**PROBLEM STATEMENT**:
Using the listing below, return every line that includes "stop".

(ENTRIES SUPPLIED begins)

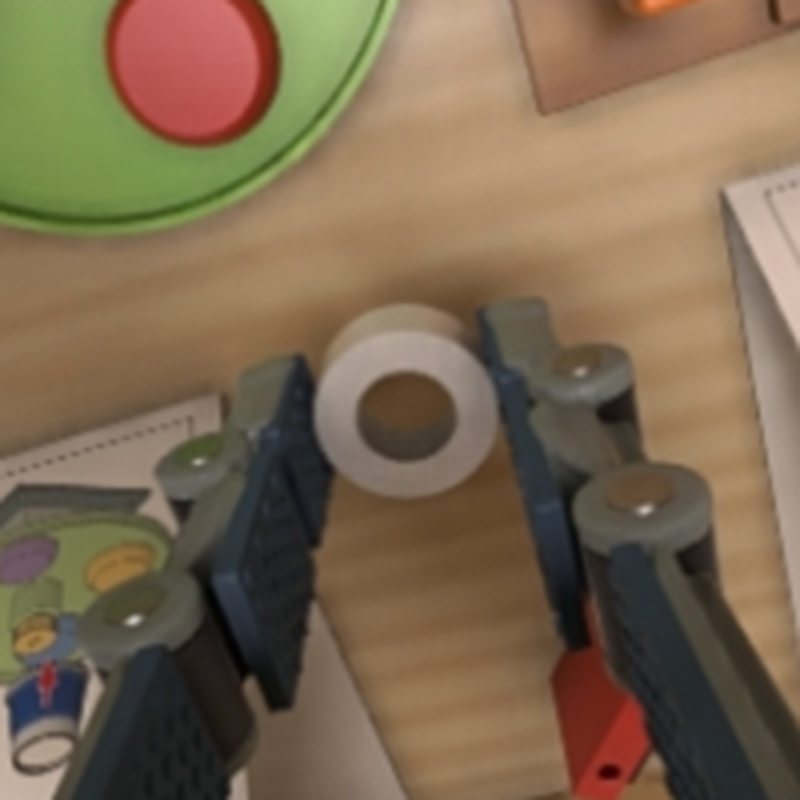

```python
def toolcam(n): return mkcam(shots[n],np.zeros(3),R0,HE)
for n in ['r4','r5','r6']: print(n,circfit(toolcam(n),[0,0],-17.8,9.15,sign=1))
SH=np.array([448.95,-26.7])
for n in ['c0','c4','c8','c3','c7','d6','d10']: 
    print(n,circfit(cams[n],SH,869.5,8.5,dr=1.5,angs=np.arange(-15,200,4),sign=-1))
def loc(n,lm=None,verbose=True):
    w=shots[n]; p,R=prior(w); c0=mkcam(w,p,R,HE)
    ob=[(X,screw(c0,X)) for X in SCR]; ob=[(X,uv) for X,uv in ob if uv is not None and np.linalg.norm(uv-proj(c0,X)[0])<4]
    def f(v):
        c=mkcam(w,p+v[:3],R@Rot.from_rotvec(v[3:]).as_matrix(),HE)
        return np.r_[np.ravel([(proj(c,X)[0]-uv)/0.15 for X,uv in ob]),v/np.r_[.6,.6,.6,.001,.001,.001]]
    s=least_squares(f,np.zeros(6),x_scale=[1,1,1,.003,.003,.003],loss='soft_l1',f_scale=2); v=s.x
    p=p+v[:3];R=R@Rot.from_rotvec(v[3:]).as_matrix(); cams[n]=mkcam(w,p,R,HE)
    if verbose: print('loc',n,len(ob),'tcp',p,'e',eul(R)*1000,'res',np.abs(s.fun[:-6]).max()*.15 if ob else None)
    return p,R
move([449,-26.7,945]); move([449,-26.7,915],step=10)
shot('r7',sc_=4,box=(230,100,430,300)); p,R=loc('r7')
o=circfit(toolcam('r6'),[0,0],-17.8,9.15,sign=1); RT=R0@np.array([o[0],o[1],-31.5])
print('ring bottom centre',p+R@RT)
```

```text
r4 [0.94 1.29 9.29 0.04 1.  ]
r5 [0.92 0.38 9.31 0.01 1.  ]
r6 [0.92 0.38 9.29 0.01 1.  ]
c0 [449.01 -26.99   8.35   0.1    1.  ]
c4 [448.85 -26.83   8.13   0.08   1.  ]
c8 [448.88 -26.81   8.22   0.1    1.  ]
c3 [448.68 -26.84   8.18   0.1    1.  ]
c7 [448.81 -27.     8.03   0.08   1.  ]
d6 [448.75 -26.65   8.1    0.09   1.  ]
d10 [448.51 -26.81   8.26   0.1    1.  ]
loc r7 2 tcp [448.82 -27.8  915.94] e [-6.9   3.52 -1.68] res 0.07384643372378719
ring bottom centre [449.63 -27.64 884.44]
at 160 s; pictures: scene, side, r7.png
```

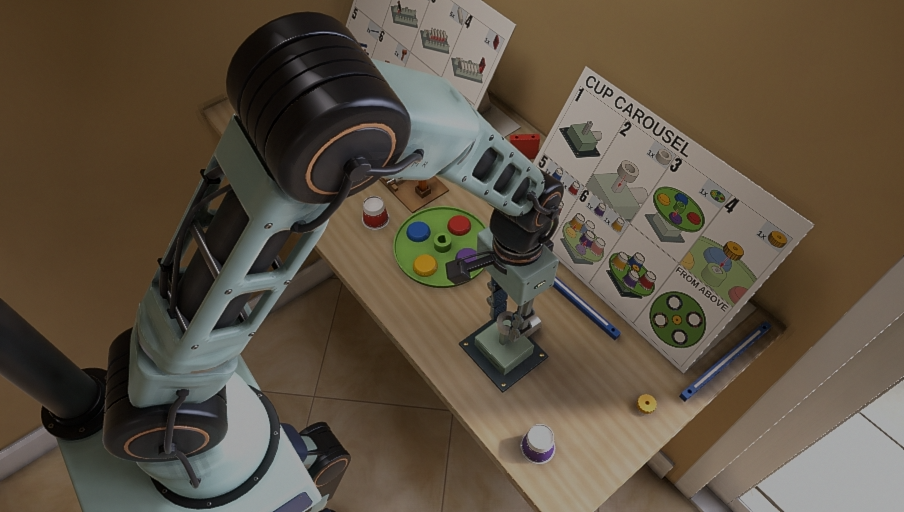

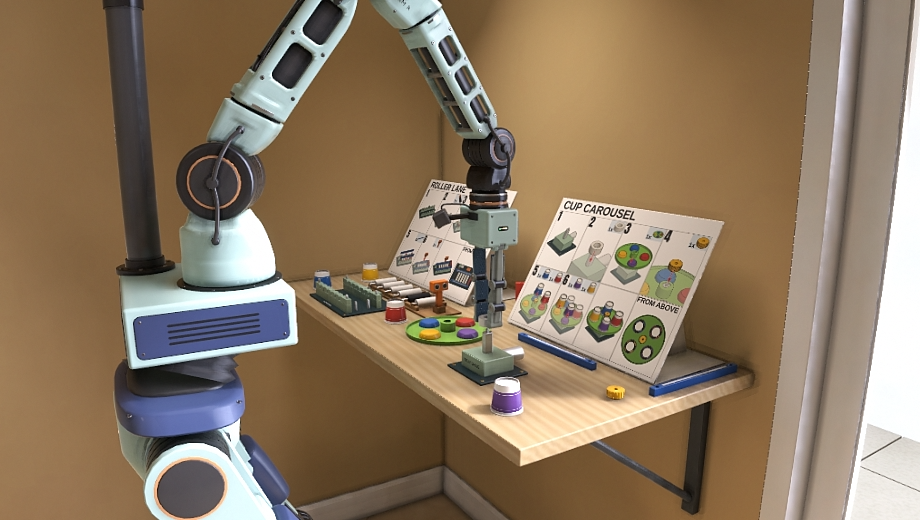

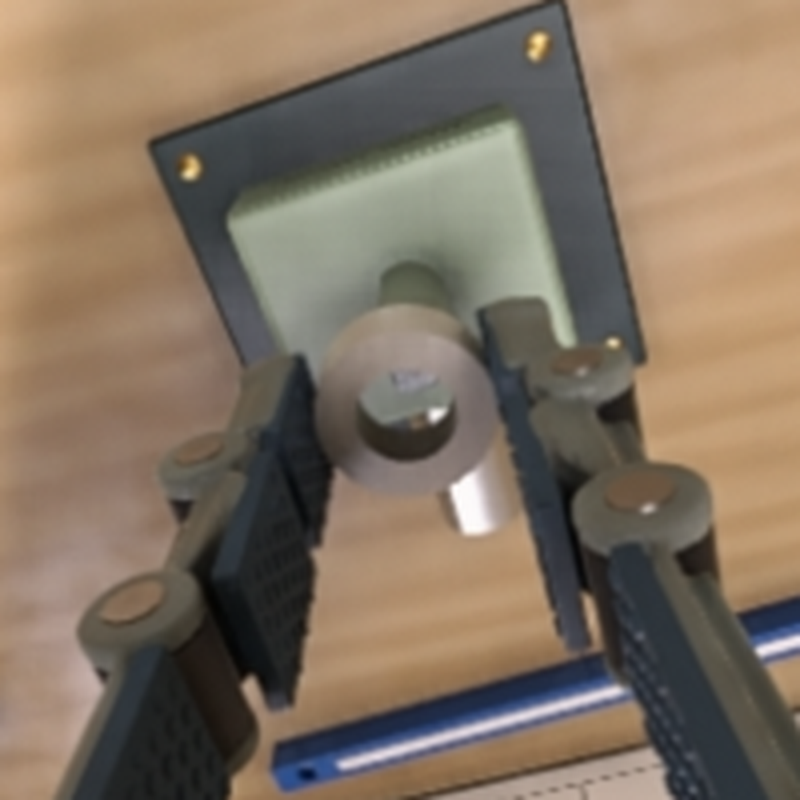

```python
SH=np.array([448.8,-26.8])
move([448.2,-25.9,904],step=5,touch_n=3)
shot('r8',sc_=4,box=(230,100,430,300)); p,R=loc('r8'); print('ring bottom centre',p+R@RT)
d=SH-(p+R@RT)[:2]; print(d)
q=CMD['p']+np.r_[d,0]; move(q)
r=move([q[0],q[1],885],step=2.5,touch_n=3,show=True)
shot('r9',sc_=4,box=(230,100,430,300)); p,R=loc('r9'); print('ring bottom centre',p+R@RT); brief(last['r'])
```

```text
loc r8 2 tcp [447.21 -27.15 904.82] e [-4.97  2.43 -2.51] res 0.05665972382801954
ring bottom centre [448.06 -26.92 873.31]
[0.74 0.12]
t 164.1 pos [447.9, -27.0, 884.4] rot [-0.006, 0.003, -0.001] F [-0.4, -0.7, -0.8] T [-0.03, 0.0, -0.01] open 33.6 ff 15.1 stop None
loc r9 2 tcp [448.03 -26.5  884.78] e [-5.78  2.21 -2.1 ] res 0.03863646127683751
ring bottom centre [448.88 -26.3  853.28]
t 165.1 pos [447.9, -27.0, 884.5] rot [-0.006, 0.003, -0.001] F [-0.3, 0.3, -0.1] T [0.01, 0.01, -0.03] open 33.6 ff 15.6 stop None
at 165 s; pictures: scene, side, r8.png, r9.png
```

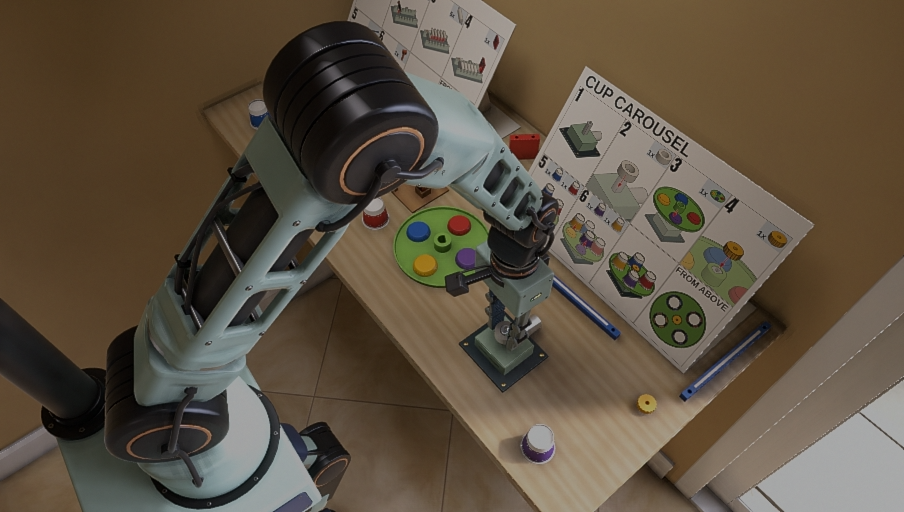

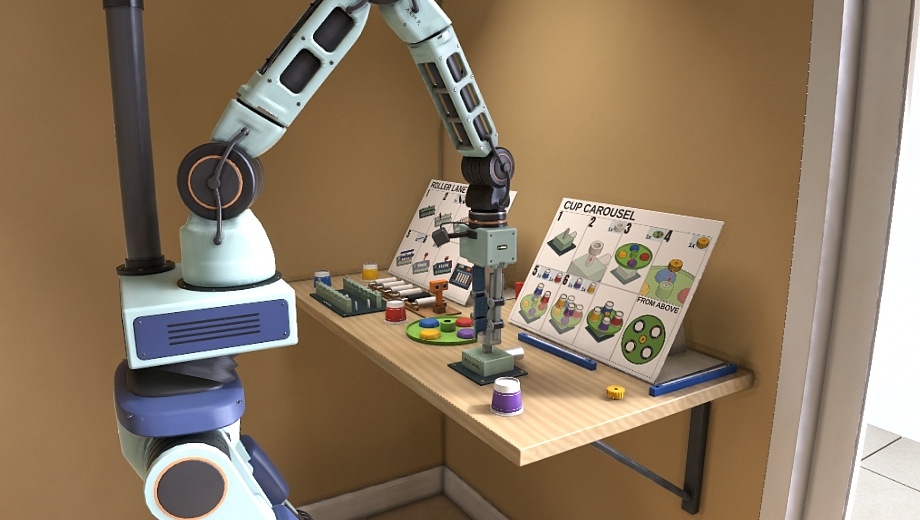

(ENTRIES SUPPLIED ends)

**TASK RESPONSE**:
t 164.1 pos [447.9, -27.0, 884.4] rot [-0.006, 0.003, -0.001] F [-0.4, -0.7, -0.8] T [-0.03, 0.0, -0.01] open 33.6 ff 15.1 stop None
t 165.1 pos [447.9, -27.0, 884.5] rot [-0.006, 0.003, -0.001] F [-0.3, 0.3, -0.1] T [0.01, 0.01, -0.03] open 33.6 ff 15.6 stop None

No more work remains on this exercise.